In this study a 50% increase of ATA was associated with:
- lower bone mineral density of the hip.
- lower hemoglobin levels
- decreased weight.
- lower cholesterol
- higher blood glucose

Similar studies:
- increased mortality, particularly to cancer

===Symptomatic ATA+===
- greater impairment of neurophysiology (peripheral neuropathies and motor neuron disease.
- increased inflammatory bowel symptoms (not celiac or EMA).

===Alcohol consumption===
ATA correlated with biomarkers of alcohol consumption, proinflammatory cytokines and markers of fibrogenesis.

==Mechanism of autoimmunity==
The antibodies to tissue transglutaminase follow a complex pathway of generation. For most antigens, T-cells specific to those antigens develop; for autoimmunity, either autoreactive T-cells are not suppressed, or antigens escape the protective process. T-cells are stimulated by antigen, presented by MHC molecules (HLA in humans) on antigen-reactive B-cells.

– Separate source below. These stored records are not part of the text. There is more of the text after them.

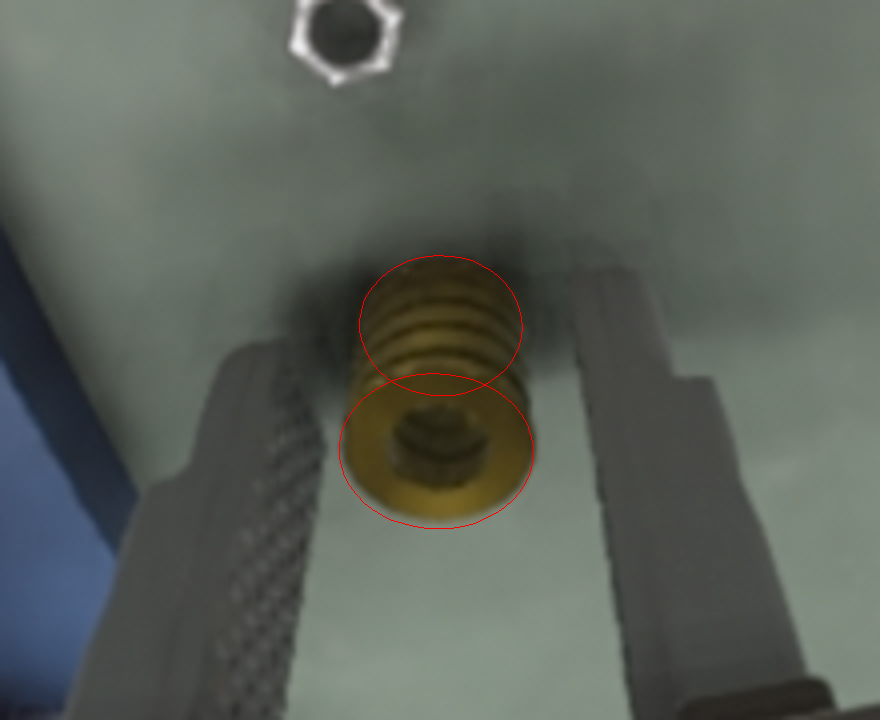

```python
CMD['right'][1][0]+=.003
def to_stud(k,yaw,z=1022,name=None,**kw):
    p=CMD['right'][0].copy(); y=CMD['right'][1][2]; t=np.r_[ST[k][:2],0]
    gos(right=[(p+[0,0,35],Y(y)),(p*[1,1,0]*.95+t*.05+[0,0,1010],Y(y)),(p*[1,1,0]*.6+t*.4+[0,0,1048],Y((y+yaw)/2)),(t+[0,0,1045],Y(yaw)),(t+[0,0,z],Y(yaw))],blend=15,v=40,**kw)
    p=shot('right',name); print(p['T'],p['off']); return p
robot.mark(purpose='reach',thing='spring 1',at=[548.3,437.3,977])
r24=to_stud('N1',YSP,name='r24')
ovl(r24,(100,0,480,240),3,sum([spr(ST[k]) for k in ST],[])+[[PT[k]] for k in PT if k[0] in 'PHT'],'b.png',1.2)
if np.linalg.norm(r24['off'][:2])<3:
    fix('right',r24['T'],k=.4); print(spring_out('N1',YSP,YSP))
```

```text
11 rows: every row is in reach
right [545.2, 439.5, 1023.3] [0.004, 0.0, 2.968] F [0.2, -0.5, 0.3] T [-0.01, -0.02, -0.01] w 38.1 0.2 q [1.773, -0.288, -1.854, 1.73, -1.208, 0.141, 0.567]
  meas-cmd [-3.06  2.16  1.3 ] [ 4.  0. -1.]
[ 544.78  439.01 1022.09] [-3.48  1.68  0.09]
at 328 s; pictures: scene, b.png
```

These T-helper cells then stimulate B-cells to multiply and mature into plasma cells that make IgA and IgG to that protein.

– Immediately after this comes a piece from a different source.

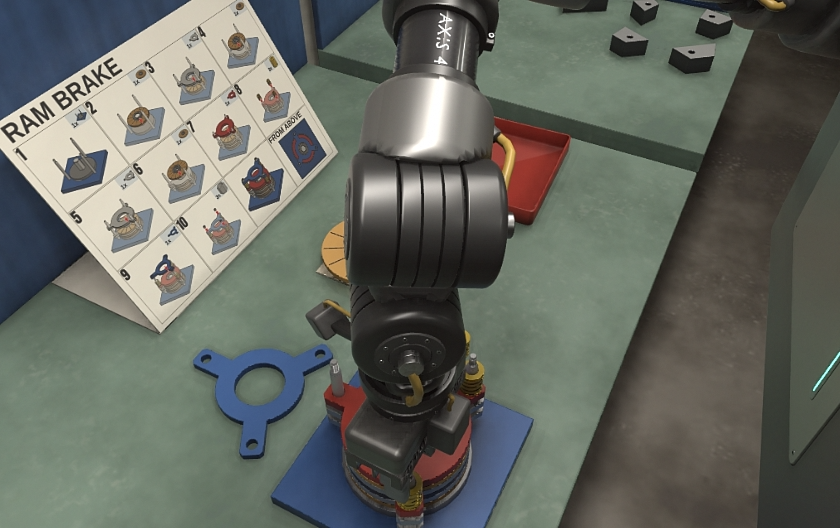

In the case of celiac disease, the current understanding is that tTG autoimmunity arises when T-cells are generated against wheat gliadin and similar gluten proteins made by a class of grasses called Triticeae, which includes wheat (See Wheat taxonomy), barley, and rye. The T-cells are defined by the ability to react to HLA-DQ8 and DQ2.5 restricted antigens and gliadin is one of the antigens. Gliadin is a favored dietary substrate for transglutaminase because of many enzyme reaction sites on gliadin. In disease, transglutaminase reacts with gliadin forming a linkage. In forming this bond transglutaminase becomes linked to T-cell epitopes on gliadin. B-cells with surface IgM that react to transglutaminase can present it with bound gliadin peptides to T-cells which stimulate B-cell maturation and proliferation to plasma cells making IgA or IgM.

ATA changes the behavior of tTG. Some studies have revealed that antibodies
increase the activity of tTG, instead of inhibiting activity as is commonly encountered with function-altering antibodies. A recent study has shown that ATA also modify and increase replication in intestinal epithelial Cells, by apparently interacting with cell-surface transglutaminase.